China visit to open new front for Sino-US ties
The United States will open a new diplomatic front with China in the coming two-day visit of a US delegation next month in Beijing, recognizing China as its important partner and seeking to establish closer ties from all aspects, reported the Los Angeles Times on Monday.
The United States delegation, led by Deputy Secretary of State Robert B. Zoellick, will meet the Chinese officials next month. The new dialogue will focus on building a closer tie with the rising China in a larger framework instead of just focusing on specific economic, political and security issues. It has been seen as the Washington's recognition of China's growing importance.
"We want to try to get people to look across issues and see their interrelations - whether its foreign and security policy or economic, trade, finance or energy," Deputy Secretary of State Robert B. Zoellick told the Los Angeles Times.
Senior State Department officials also recognized Sino-U.S. tie as one of the Washington's most challenging international relationships. They said they hoped the new dialogue would develop into a deeper level of engagement with more conversation than negotiation to build trust and offer a chance to study the broader implications of specific issues.
The new conversation implied that the U.S realized the need for a better relationship with China, which grew rapidly especially in the past four years, after the Sept. 11 attack and the wars in Afghanistan and Iraq.
However, the picture is totally different in Congress. China's expanding economic and military power, growing trade surplus with the U.S trigger an anti-China sentiment among the congressmen. Some lawmakers think that instead of building a closer tie, the U.S. should start to confront China
"The general feeling is we're headed into a rough patch," said Nancy Bernkopf Tucker, a China scholar at Georgetown University.
Zoellick, who was working as the U.S. trade representative during President Bush's first term, will lead the delegation visit Beijing and meet the China's delegation represented by Vice Foreign Minister Dai Bingguo next month. The talk is expected to focus on establishing a new diplomatic process.
Some foreign affairs specialists believed that the Sino-China relationship
was more critical in the long run than Middle East despite its immediate danger
of terrorism. It is because few events carry more danger to an existing world
order than the emergence of a major new power, as history proved with the rise
of Germany and Japan in the last century.
Some experts outside the administration described the new talk as a positive
Despite of all these positive gesture toward China, the emotion toward Beijing has been complicated and even contradictory.
On one hand, China has been helping to lower the U.S. budget deficit by buying their treasury bills and China's cheap imported goods are welcomed by many American.
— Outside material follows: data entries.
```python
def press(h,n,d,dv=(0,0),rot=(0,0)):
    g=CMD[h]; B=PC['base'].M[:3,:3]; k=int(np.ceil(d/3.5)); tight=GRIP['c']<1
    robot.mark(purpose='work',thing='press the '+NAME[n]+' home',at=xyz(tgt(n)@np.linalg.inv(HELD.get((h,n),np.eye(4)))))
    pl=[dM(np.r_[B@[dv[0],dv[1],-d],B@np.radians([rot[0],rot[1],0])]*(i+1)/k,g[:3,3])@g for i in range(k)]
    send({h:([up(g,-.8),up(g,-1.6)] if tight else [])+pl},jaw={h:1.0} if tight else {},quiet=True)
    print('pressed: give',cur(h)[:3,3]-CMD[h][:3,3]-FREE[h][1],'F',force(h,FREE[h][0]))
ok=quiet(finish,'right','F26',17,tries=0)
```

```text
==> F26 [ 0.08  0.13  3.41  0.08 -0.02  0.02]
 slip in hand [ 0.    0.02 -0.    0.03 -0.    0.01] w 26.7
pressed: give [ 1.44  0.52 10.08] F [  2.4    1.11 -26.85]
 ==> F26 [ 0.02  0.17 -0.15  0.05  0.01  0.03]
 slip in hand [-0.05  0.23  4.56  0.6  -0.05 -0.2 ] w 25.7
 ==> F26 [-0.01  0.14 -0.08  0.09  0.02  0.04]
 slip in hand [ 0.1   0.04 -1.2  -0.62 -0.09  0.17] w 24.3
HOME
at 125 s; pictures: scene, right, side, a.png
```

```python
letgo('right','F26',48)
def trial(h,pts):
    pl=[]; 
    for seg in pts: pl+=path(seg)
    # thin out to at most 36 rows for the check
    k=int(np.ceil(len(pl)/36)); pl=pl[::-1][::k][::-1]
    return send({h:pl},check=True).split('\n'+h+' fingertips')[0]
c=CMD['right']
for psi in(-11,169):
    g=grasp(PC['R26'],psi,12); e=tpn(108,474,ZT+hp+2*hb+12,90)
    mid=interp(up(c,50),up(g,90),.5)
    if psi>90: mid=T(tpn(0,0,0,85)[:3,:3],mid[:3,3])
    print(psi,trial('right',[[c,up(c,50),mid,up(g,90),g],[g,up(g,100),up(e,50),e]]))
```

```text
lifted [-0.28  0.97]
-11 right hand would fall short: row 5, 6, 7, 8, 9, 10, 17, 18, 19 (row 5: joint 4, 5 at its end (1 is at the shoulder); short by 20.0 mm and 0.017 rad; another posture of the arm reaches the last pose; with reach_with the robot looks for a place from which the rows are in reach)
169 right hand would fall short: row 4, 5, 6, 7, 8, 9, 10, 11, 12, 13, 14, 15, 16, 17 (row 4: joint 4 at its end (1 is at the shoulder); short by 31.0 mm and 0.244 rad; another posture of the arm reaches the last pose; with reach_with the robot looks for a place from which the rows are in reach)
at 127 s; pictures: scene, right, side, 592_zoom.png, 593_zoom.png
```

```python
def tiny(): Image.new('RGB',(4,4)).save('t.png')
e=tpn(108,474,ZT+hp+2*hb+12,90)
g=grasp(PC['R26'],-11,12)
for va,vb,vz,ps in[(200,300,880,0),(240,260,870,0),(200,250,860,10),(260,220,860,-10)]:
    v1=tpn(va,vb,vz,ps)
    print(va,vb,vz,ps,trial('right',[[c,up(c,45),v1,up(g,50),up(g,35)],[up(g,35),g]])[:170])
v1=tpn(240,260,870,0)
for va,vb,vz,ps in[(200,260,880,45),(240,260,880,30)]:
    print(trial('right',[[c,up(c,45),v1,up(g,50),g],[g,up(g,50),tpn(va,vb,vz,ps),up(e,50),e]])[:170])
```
On the other hand, the ever-expanding military buildup and global reach has upset Defense Department and the CIA, who see these as most serious potential threats to the U.S.' security.
"You talk to the Pentagon and the Treasury about China, and it's like they
have two different countries in mind," said Pei Minxin, an expert on the
Sino-U.S. relationship at the Carnegie Endowment for International Peace in
The Sino-US relationship has been changing over the years from "strategic partner" during Clinton's administration to "strategic competitor" in Bush's term. Bush later declared the relationship too complicated for a shorthand label, a stance still being used by the administration.
Some official showed their positive stance toward China. Christopher Hill, the assistant secretary of State for East Asian and Pacific affairs, welcomed the rise of a confident, peaceful and prosperous China while senior State Department Asia specialist Evans J.R. Revere said the U.S had never set policy to restrict or contain China.
Economically, the tension between the two is continuous. Bills restricting China trade in the U.S. is still on going. A punitive 27.5 percent tariffs is going to impose on Beijing if China does not immediately revaluate Chinese yuan, claiming the existing trade as unfair. Last month, the China National Offshore Oil Co.'s announced $18.5-billion takeover bid for California-based Unocal, an act viewed as a threat to the United States' national security further tightening the tensions between the two powers.
Some viewed China as serious danger to the U.S.
Derek Mitchell, a former Defense Department East Asia specialist now at the
Center for Strategic and International Studies in Washington, suggested the
importance of building stronger mutual confidence in the aspects of security,
energy, infectious diseases, terrorism, etc.